HVAC (Heating, Ventilating, and Air Conditioning) systems are engineered to be integrated into our infrastructure to provide us with a comfortable indoor environment. An HVAC thermostat allows us to choose a desired level of temperature in the associated HVAC zone. In real applications though, we often stay in an HVAC zone with varying temperature across rooms. This is because of several reasons including, but not limited to, the specific activity occurring in each room, the natural environment of each room (e.g., the directions and sizes of windows), the equipment operating in each room, and the distance of each room’s vents from the HVAC. Therefore, even if the temperature at the location of the thermostat is maintained within a comfortable temperature range as set, individual rooms can have large deviations in air temperature, creating an uncomfortable indoor environment or incurring wasted energy in heating and cooling.

Suppose that there are two rooms (A and B) in an HVAC zone with the thermostat located in Room A. Further suppose that, while the HVAC is running, Room A reaches the set temperature sooner than Room B. Because the thermostat is in Room A, the HVAC stops running – Room B is still uncomfortable. On the other hand, if the thermostat is installed in Room B instead, the HVAC would continue to run based on the air temperature of Room B, overheating or overcooling Room A. Micro HVAC zoning is mostly prohibitive due to cost, complexity, and a variety of other reasons (e.g., rental properties or businesses in commercial buildings).

Approach

Such limitations of conventional HVAC systems led some businesses to the invention of smart vents in recent years. However, existing smart vents are complex to set up and use, not adequate for commercial buildings, and require additional devices, such as smart thermostats, additional sensor modules, and smart hubs. Therefore, they are not scalable and not applicable to a wide spectrum of customers.

By combining modern technological advancements made in computer science and information technology, we can design more intelligent HVAC vents that can do more for the convenience of human users, ideally providing a “simply drop-in & forget” solution that requires no additional devices or complicated human involvements. In particular, recent advancements in Artificial Intelligence (AI), Internet of Things (IoT), and tiny embedded computers, combined with the increasingly faster data communications and cloud computing, enable us to devise a new human-centered approach in reinventing HVAC vents. Such HVAC vents should be able to improve the quality of our indoor living environment while saving energy, all in a human-friendly and cost-efficient way.

Prototype

Through our interdisciplinary research, we have developed a new type of HVAC vents that we call Tequalizer (a short for Temperature Equalizer). We designed Tequalizer to be an energy-efficient and human-centered solution for making the temperature set on a central HVAC thermostat to be the actual temperature everywhere inside the HVAC zone.

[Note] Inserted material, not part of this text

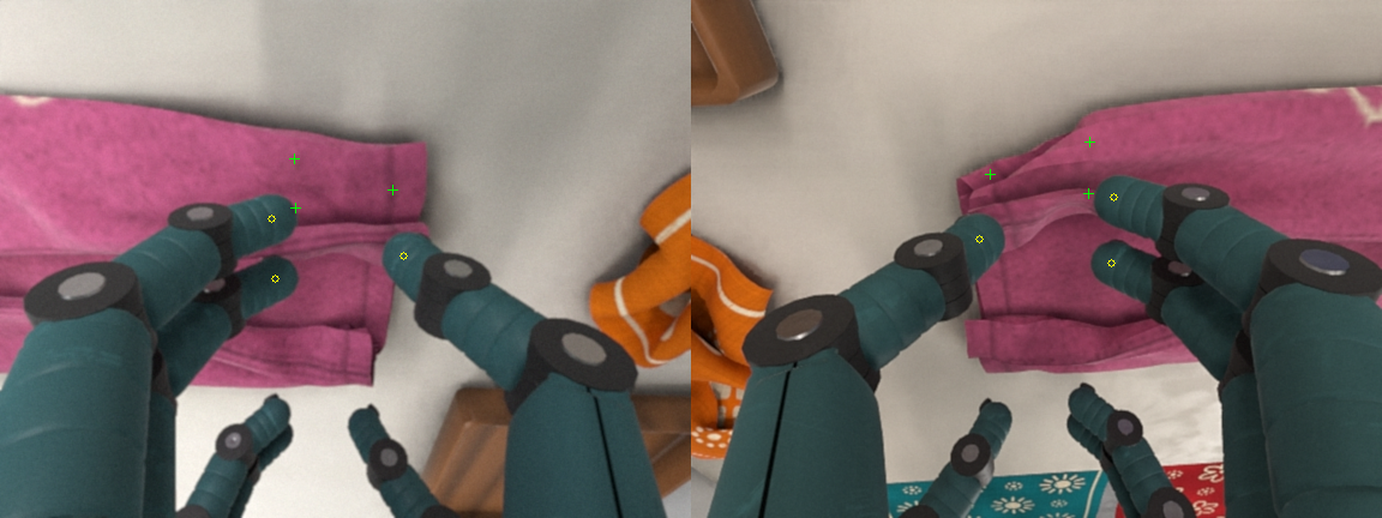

Here, the key idea is to embed an AI (Artificial Intelligence) and sensors into each vent to enable them to autonomously collaborate, sense, and share their local environment with each other. Tequalizer vents actually register and collaborate in real time with each other to collectively control all dampers in such a way that the heating/cooling is dynamically  redirected among the vents to reach and maintain uniform temperatures across rooms. A provisional application for patent has been submitted.